Quote from: tanuki on June 11, 2009, 04:53:43 PM
Finished reading Norwegian Wood by Haruki Murakami. It amazed me how many times the phrase "erect penis" came up.  ;D I enjoyed it very much, although I liked the other book by Murakami I've read (Kafka on the Shore) better.
So did I. There are other books by Murakami I liked better than Norwegian Wood:

A Wild Sheep Chase
Hard-Boiled Wonderland and the End of the World

in particular. Happy reading!
We audiophiles don't really like music, but we sure love the sound it makes;
Audio-Technica | Bokrand | Thorens | Cambridge Audio | Logitech | Yamaha | Topping | MiniDSP | Hypex | ICEpower | Mundorf | SEAS | Beyma

jwinter

Planning to make the best of some down time this summer, I have checked out The Teaching Company's Classics of American Literature course from my library.  My plan is to take my time, follow along and savor some good books.  My focus back in college was in British lit, so I haven't read a lot of these in many a moon, and more than a few are new to me. 

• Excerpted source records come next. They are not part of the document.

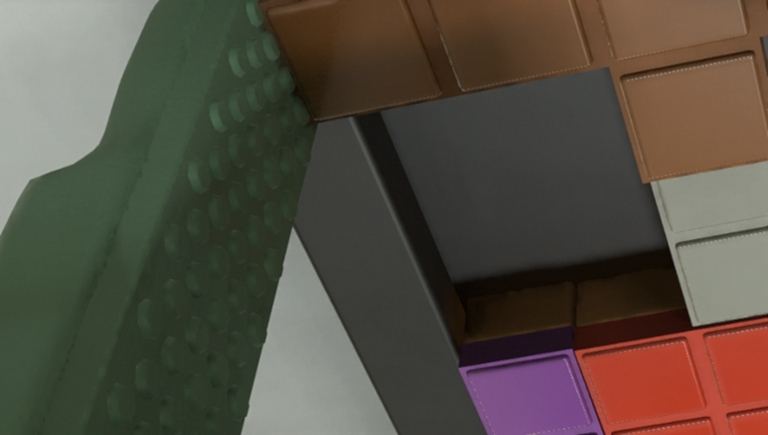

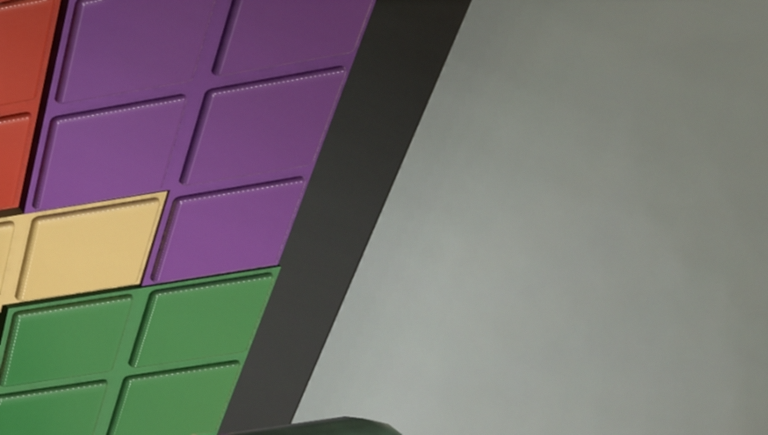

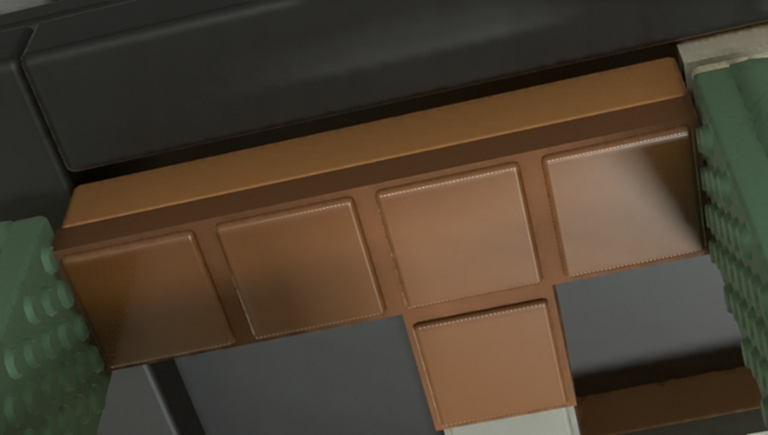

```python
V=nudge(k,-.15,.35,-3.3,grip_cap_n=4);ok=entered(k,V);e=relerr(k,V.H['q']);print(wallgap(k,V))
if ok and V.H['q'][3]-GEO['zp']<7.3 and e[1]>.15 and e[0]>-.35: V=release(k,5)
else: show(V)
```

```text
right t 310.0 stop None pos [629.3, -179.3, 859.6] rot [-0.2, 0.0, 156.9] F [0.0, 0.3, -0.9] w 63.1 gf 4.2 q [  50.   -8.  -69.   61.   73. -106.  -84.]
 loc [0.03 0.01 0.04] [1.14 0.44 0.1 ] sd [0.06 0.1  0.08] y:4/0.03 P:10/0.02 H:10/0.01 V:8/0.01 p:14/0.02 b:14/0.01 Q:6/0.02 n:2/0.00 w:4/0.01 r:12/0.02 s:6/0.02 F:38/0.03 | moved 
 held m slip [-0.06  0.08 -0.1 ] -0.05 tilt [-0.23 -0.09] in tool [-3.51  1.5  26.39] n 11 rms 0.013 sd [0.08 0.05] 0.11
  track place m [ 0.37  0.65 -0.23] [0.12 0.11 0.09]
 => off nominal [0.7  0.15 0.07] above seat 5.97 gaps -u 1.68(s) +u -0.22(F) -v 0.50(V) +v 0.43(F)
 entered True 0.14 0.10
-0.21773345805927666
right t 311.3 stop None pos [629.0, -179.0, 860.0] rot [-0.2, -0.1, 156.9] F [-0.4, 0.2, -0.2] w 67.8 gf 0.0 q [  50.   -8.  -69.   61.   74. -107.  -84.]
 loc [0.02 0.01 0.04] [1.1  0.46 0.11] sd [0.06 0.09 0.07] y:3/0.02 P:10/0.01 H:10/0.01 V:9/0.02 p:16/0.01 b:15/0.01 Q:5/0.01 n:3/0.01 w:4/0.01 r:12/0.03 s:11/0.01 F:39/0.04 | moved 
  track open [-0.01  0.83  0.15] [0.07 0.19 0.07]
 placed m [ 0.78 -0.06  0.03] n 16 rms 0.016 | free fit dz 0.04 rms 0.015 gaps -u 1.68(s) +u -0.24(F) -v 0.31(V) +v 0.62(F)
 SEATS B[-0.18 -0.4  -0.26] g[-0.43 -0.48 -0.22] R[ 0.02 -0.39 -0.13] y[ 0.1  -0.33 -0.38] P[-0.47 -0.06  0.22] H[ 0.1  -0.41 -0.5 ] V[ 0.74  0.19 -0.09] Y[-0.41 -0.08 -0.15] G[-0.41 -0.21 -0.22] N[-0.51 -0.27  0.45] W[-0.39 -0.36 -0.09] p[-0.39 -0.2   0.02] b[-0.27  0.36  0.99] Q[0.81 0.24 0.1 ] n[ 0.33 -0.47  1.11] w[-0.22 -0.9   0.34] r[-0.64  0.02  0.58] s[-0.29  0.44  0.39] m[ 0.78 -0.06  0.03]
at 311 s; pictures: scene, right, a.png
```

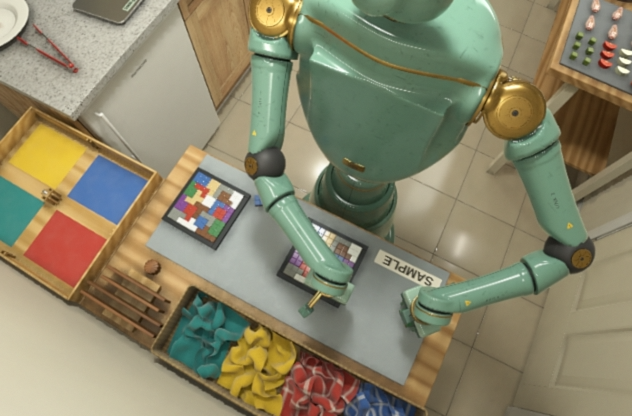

First up, Benjamin Franklin's autobiography.

If anybody else is silly enough to care to join me, give a shout, maybe we could start a reading/discussion thread.
The man that hath no music in himself,
Nor is not moved with concord of sweet sounds,
Is fit for treasons, stratagems, and spoils.
The motions of his spirit are dull as night,
And his affections dark as Erebus.
Let no such man be trusted.

-- William Shakespeare, The Merchant of Venice

CD

Elias Canetti's Auto-da-fe was everything I look for in a novel; dreamlike, hallucinatory, hilarious and terrifying. It's one of the best things I've ever read.

Now reading: Ivo Andric - The Bridge on the Drina

Florestan

Quote from: corey on June 18, 2009, 06:35:12 AM
everything I look for in a novel; dreamlike, hallucinatory, hilarious and terrifying.

Then you don't make much of War and Peace, do you?  :)
There is no theory. You have only to listen. Pleasure is the law. — Claude Debussy

CD

Quote from: Florestan on June 18, 2009, 06:37:34 AM
Then you don't make much of War and Peace, do you?  :)

I haven't read it, but course the fact that a book couldn't be described in this way doesn't preclude me from enjoying it -- it's just that my favorites tend toward the surreal.